Dans l’attente d’un nouveau souffle politique
Au sein de l’opinion, les critiques se multiplient contre l’opposition traditionnelle. Des voix sont nombreuses à faire appel à l’émergence de “nouvelles têtes” pour prendre en main la lutte pour le changement. D’un autre côté, on estime que les élections ne devraient pas être à l’ordre du jour avant que le pouvoir n’ait tout fait s’agissant des fameuses “réformes constitutionnelles et institutionnelles”.
Le véritable besoin concerne un souffle nouveau; sous la forme d’un projet cohérent qui rassure les populations avides de changement. Les forces politiques à Lomé sont en vérité essoufflées et manquent de perspective face aux défis politiques. Elles ne semblent pas cerner le jeu du pouvoir et maintiennent la même attitude qu’après le soulèvement du 17 août 2017…

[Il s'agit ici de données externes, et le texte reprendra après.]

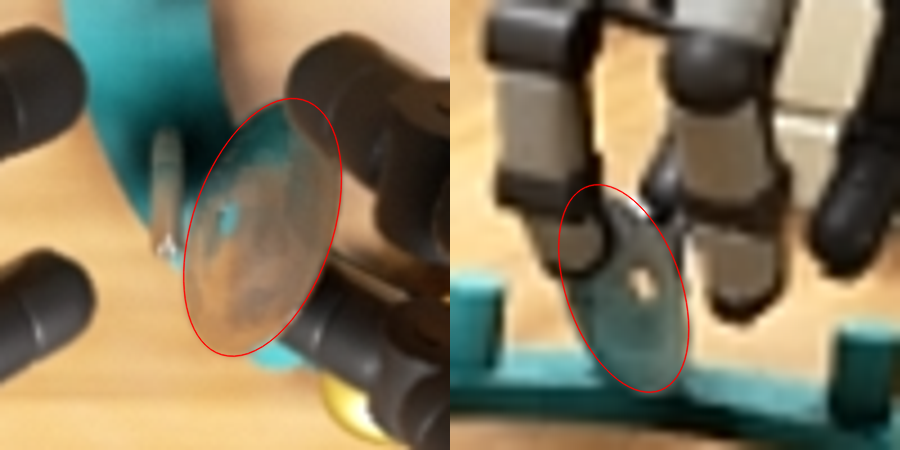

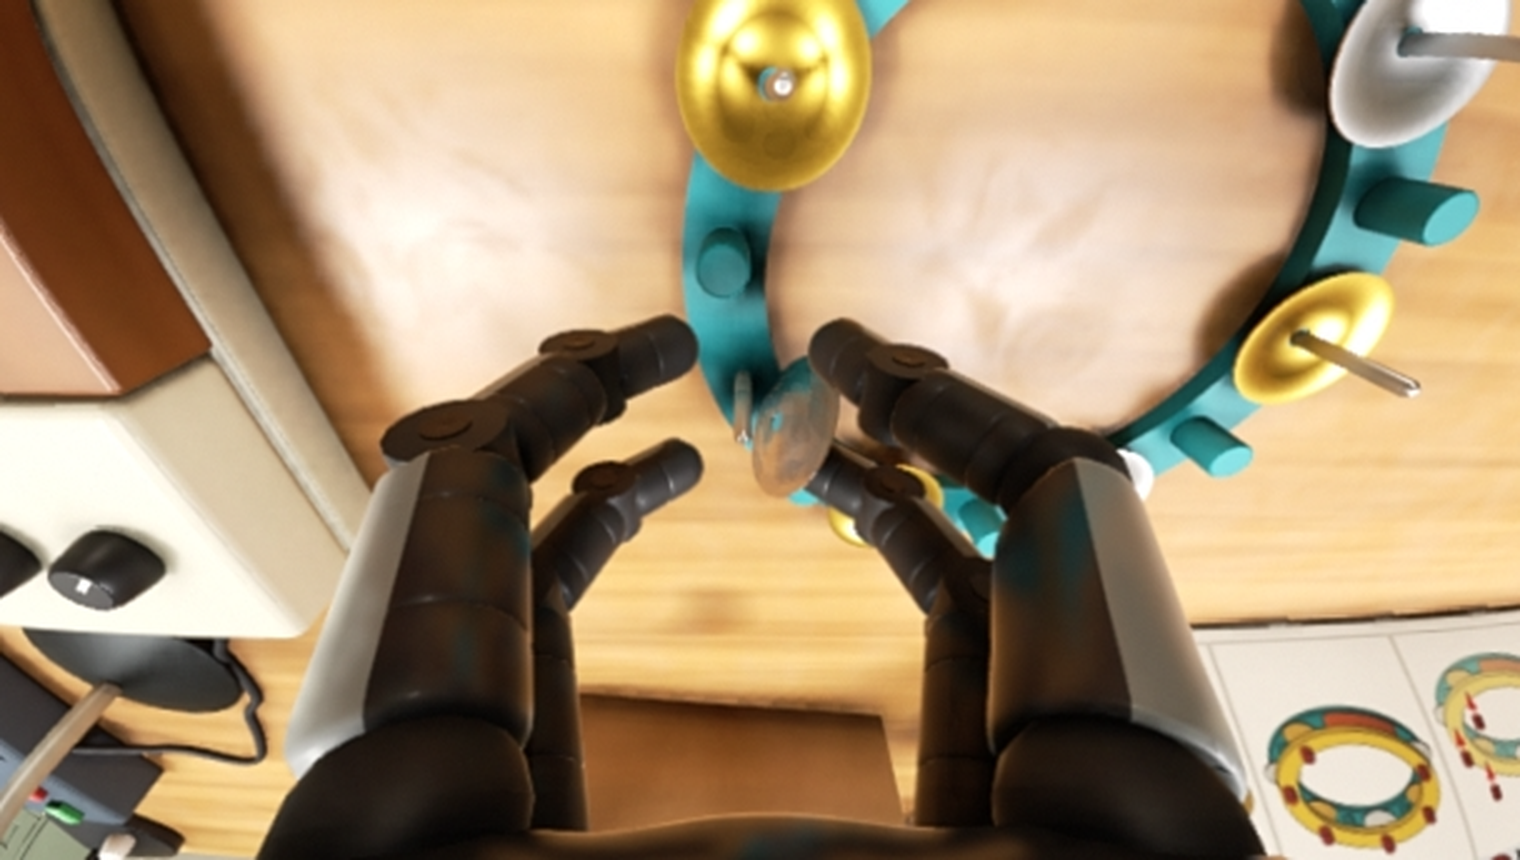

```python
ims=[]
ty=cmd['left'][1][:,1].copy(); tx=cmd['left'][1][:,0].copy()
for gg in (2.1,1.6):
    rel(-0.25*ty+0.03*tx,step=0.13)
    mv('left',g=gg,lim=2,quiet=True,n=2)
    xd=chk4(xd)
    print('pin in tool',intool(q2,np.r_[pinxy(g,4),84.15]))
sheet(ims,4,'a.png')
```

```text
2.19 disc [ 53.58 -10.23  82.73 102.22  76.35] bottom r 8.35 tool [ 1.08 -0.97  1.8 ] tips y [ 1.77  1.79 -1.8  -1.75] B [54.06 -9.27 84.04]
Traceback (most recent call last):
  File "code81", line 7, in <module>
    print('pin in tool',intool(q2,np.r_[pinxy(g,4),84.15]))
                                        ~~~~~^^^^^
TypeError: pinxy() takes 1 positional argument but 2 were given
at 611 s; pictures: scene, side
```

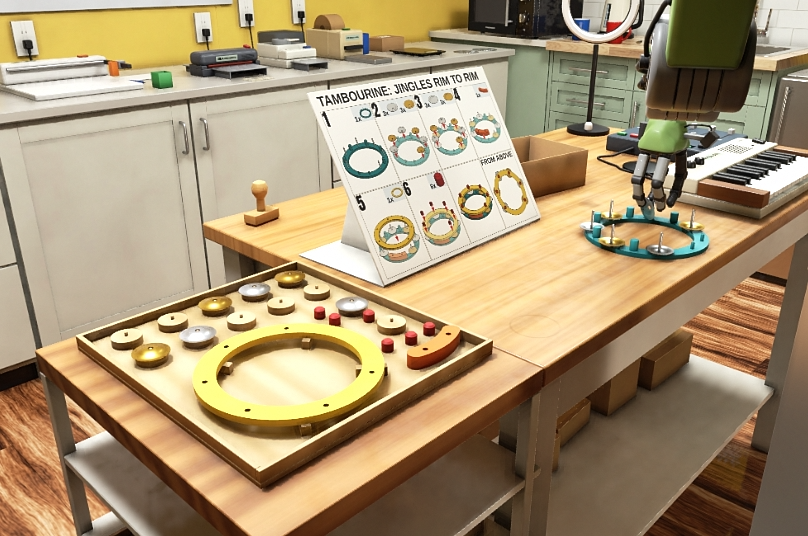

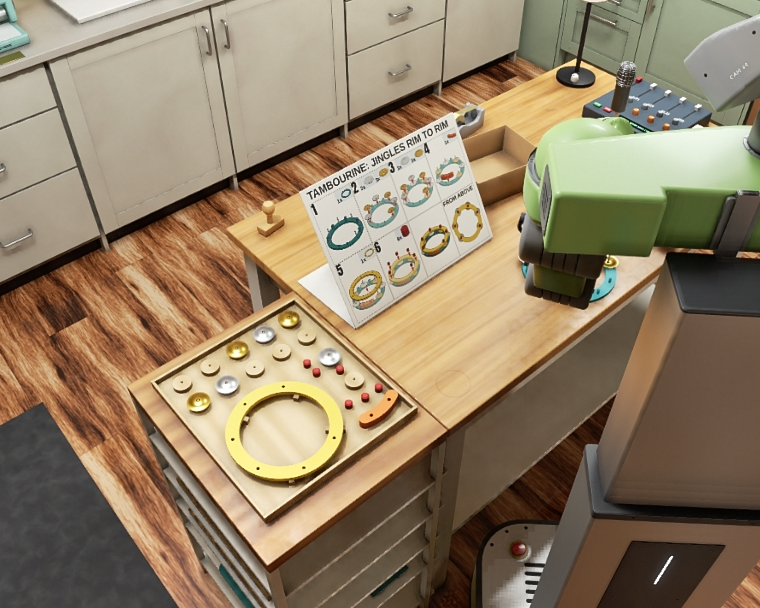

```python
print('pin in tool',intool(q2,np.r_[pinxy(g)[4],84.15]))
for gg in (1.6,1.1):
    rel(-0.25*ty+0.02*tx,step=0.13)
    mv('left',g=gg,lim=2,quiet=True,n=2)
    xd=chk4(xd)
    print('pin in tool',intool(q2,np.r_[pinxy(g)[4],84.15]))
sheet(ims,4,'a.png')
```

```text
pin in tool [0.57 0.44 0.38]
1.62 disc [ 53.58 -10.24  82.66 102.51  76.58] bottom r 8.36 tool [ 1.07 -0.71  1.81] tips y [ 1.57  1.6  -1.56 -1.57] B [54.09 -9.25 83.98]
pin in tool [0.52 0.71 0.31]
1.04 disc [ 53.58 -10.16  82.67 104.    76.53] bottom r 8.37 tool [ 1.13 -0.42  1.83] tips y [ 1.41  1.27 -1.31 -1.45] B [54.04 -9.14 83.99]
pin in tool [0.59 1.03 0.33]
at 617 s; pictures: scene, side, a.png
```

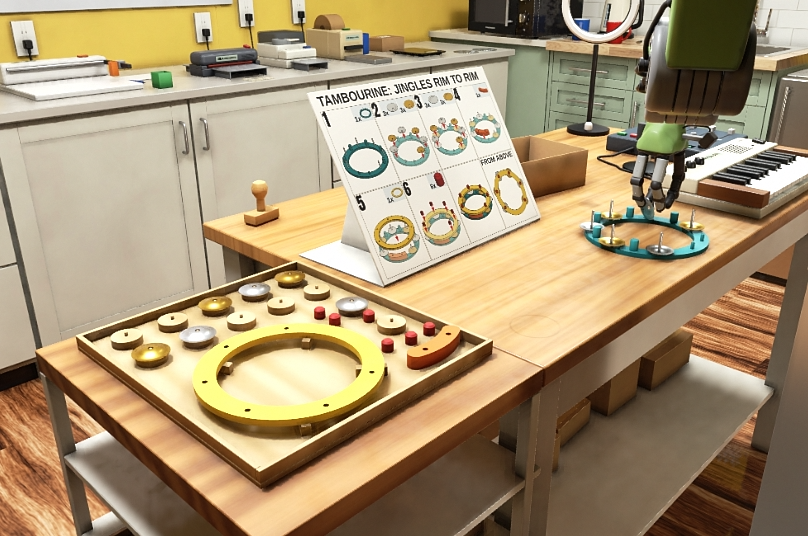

On attend qu’une nouvelle dynamique se mette vite en place qui permette de mettre à jour le logiciel des exigences politiques vers la tenue des élections décisives de 2020.
Si l’opposition veut pendre le dessus sur le pouvoir l’année prochaine, elle va devoir faire montre de plus de cohésion et démontrer une capacité d’action plus forte. Les partis et personnalités qui bottent en touche par rapport à un scrutin ou un autre tomberaient déjà dans le piège du pouvoir UNIR: créer le désordre au sein des forces d’opposition et pousser les adversaires les plus crédibles à boycotter la présidentielle.